Operator によるブローカーコンテナーイメージの自動選択
7.8 の Operator の最新版で、カスタムリソース (CR) インスタンスを使用してブローカーデプロイメントを作成する場合は、CR にブローカーコンテナーイメージ名を明示的に指定する必要がなくなりました。代わりに、CR をデプロイする際に、Operator は使用する適切なブローカーコンテナーイメージを自動的に判別します。これは、ブローカー設定を生成する Init Container にも適用されます。詳細は、『OpenShift での AMQ Broker のデプロイ』の「Operator によるコンテナーイメージの選択方法」を参照してください。
RHEL 8 Operator

Red Hat Integration - AMQ Broker for RHEL 8(Multiarch) という名前の Operator は、x86_64 プラットフォーム、IBM Z、および IBM Power Systems で利用できます。以下のチャンネルをサポートします。

  • 7.x - このチャンネルは利用可能な場合に 7.9 に更新されます。
  • 7.8.x - Long Term Support (LTS) チャンネルです。

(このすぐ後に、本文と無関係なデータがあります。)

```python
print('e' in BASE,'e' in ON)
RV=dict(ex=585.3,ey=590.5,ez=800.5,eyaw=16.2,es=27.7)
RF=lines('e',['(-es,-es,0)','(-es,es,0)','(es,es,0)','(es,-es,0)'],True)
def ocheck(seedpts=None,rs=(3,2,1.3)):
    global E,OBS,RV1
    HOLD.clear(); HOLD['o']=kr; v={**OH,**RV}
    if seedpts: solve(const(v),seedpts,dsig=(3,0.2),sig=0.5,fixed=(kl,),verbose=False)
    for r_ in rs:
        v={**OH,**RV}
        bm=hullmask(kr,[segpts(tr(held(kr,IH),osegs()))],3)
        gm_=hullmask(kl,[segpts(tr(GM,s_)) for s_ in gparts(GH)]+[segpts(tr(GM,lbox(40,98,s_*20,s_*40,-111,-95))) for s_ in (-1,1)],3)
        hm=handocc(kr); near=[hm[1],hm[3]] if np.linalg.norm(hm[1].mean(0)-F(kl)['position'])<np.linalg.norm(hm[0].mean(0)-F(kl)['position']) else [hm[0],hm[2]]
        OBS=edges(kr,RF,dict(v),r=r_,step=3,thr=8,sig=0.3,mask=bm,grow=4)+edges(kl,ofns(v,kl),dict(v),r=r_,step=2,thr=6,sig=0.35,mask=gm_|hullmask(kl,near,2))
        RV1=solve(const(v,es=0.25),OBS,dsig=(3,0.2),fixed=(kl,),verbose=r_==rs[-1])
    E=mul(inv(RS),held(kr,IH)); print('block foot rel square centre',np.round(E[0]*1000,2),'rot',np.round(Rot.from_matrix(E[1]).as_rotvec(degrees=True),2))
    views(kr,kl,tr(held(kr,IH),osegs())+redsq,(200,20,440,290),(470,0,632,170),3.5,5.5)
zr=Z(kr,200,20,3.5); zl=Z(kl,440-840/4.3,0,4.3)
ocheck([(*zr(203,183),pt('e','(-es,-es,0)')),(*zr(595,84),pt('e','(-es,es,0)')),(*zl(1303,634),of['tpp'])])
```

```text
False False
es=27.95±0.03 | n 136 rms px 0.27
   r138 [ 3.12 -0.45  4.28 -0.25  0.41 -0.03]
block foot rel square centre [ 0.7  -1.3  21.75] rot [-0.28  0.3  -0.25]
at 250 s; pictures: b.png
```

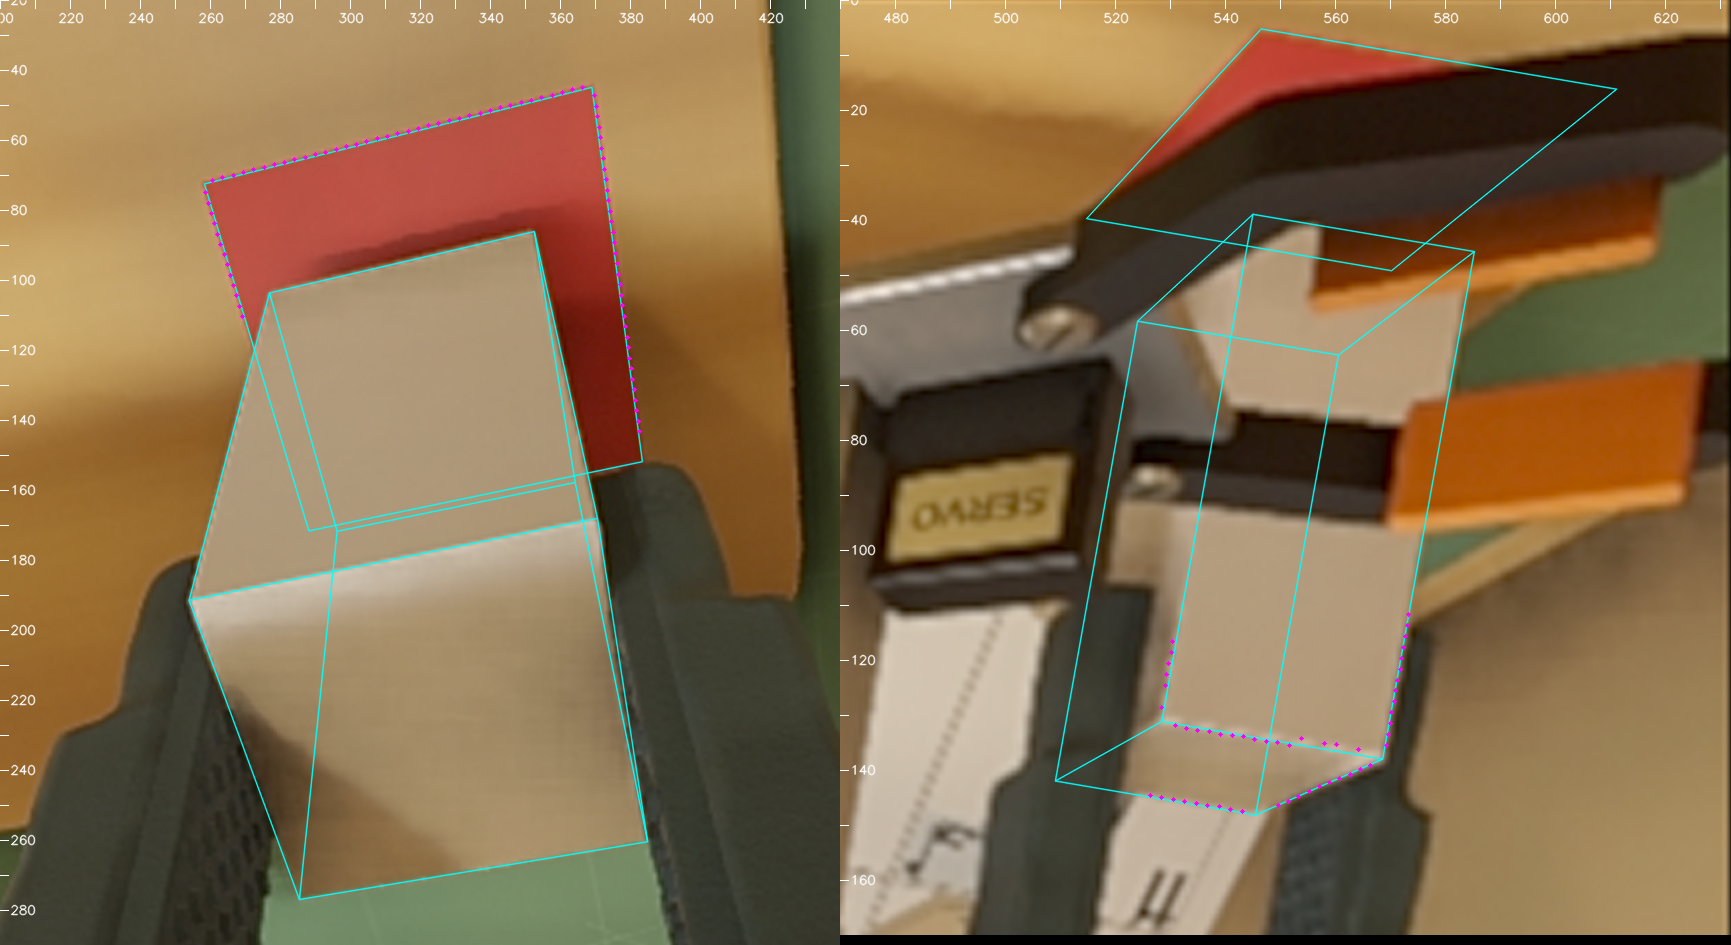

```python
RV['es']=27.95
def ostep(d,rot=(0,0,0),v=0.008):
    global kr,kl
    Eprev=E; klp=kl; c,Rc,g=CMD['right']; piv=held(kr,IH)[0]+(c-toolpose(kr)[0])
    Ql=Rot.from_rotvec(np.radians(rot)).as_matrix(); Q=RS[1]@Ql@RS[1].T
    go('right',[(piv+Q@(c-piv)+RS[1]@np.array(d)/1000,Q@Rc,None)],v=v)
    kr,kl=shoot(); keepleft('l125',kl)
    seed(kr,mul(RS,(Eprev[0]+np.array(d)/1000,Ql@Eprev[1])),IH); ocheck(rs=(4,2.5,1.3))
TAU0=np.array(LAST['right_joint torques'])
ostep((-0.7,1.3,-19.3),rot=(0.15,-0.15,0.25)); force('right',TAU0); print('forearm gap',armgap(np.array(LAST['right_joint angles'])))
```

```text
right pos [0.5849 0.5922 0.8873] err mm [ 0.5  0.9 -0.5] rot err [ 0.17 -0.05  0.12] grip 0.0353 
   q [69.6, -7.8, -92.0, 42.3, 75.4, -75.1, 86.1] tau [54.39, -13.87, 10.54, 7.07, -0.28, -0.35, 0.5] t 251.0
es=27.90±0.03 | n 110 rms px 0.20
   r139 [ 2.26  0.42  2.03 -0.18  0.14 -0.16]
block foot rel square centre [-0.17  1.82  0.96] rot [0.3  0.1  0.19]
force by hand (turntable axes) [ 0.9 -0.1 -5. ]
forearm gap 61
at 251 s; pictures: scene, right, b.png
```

選択する Operator を判別するには、「Red Hat Enterprise Linux Container Compatibility Matrix」を参照してください。

Operator チャンネル

7.8 の最新バージョンの Operator では、以下の新しい更新チャンネルが Red Hat Integration - AMQ Broker Operator で利用できます。

  • 7.x - これは、非推奨となった 現在の チャンネルと同等です。
  • 7.8.x - Long Term Support (LTS) チャンネルです。
Operator のバージョン管理
7.8 の Operator の最新版で、Operator は AMQ Broker と同じバージョン管理スキームを導入するようになりました。たとえば、x86_64 プラットフォーム上の以前の Operator リリースは、OperatorHub のバージョン 0.19 で、そのバージョンが 7.8.2-opr-1 に更新されています。
ドキュメントの更新
AMQ ブローカーのドキュメントが更新され、新しい Operators とチャンネル、ならびに IBMZ および IBMPowerSystems のサポートに関する指示が提供されます。